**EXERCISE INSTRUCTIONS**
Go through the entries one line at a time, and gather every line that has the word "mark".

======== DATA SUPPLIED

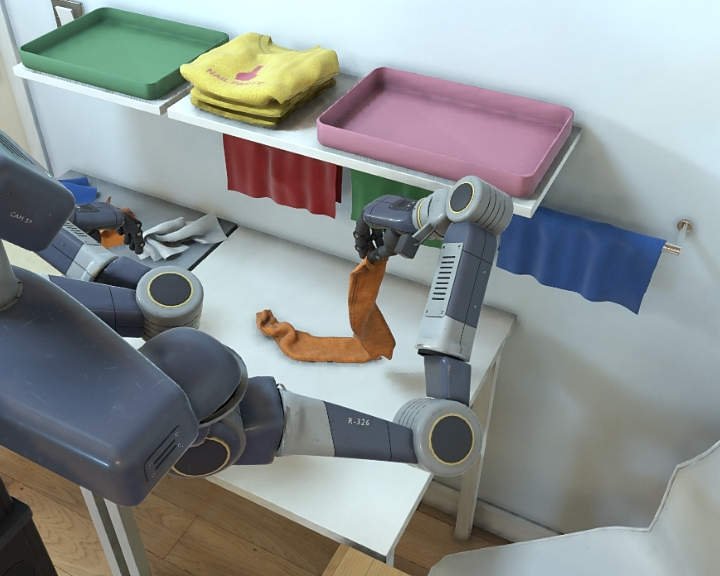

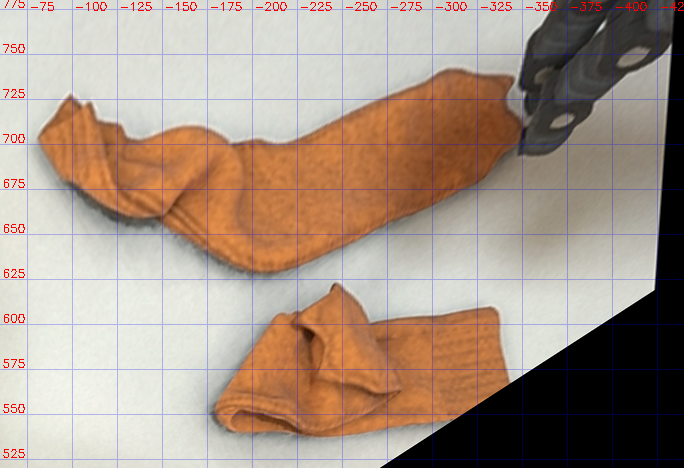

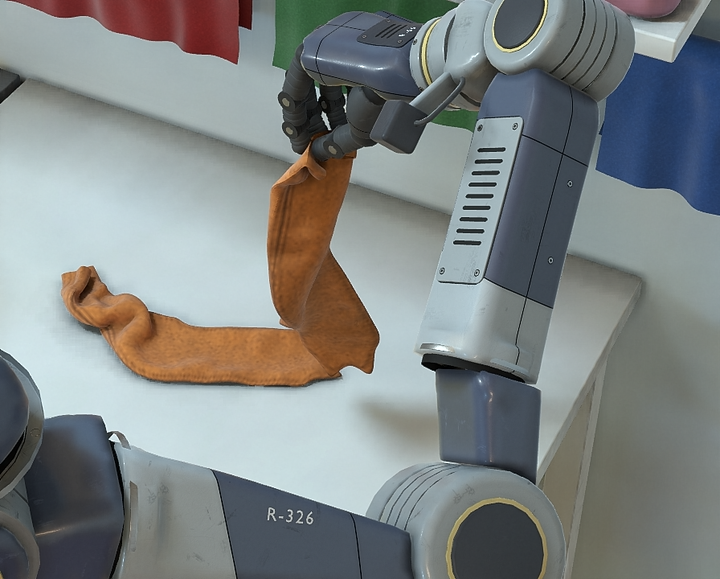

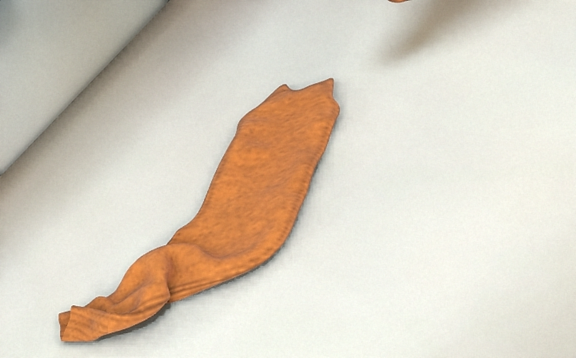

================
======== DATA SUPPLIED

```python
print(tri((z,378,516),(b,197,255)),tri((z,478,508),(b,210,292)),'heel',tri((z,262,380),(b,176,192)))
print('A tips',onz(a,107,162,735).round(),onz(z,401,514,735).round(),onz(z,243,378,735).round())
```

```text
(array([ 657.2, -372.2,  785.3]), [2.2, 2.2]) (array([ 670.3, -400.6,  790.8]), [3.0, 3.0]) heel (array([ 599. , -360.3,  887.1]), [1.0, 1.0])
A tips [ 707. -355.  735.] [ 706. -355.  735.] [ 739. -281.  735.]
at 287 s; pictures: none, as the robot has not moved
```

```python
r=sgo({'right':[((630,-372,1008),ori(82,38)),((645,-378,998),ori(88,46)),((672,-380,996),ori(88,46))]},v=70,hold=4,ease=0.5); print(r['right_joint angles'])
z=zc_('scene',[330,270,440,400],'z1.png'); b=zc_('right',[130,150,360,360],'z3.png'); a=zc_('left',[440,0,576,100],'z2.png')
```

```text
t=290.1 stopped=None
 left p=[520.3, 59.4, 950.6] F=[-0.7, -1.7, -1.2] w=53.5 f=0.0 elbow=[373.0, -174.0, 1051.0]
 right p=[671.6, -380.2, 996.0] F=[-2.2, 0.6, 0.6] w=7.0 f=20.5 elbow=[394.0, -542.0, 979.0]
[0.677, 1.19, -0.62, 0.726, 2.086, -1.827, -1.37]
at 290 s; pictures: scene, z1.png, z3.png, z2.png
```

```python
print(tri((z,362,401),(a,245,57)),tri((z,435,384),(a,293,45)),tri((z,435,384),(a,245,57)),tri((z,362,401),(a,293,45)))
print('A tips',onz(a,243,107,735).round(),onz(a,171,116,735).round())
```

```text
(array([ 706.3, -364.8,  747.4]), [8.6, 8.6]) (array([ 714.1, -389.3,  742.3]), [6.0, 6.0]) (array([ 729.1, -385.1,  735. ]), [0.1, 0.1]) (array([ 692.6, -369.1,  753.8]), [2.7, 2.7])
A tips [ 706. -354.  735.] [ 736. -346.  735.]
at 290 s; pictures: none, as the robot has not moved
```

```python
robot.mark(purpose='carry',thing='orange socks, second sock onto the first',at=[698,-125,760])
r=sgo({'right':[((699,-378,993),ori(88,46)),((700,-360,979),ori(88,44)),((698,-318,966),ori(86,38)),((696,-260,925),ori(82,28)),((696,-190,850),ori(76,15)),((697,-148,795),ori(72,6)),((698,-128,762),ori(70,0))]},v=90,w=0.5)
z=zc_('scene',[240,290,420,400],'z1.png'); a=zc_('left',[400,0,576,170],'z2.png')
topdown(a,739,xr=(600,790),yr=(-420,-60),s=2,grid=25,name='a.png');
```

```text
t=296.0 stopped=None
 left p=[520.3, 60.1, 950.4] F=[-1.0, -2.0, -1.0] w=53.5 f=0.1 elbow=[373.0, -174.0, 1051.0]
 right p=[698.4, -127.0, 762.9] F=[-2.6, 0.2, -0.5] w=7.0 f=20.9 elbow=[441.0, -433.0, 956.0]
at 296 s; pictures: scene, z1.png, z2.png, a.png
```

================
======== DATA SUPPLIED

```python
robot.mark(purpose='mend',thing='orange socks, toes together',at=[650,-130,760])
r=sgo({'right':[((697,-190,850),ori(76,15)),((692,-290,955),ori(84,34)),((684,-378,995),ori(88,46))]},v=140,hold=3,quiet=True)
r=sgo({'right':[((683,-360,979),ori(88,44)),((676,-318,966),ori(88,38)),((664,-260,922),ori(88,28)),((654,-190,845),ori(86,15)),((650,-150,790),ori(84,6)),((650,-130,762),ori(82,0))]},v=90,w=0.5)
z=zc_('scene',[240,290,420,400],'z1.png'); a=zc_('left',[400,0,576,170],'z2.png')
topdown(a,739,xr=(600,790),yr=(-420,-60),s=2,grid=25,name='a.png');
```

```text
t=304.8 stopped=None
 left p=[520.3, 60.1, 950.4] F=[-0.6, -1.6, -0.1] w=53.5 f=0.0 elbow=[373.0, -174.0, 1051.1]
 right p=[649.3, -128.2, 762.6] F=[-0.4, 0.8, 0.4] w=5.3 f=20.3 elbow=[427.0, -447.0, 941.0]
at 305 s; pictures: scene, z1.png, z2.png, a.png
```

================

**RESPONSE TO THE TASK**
robot.mark(purpose='carry',thing='orange socks, second sock onto the first',at=[698,-125,760])
robot.mark(purpose='mend',thing='orange socks, toes together',at=[650,-130,760])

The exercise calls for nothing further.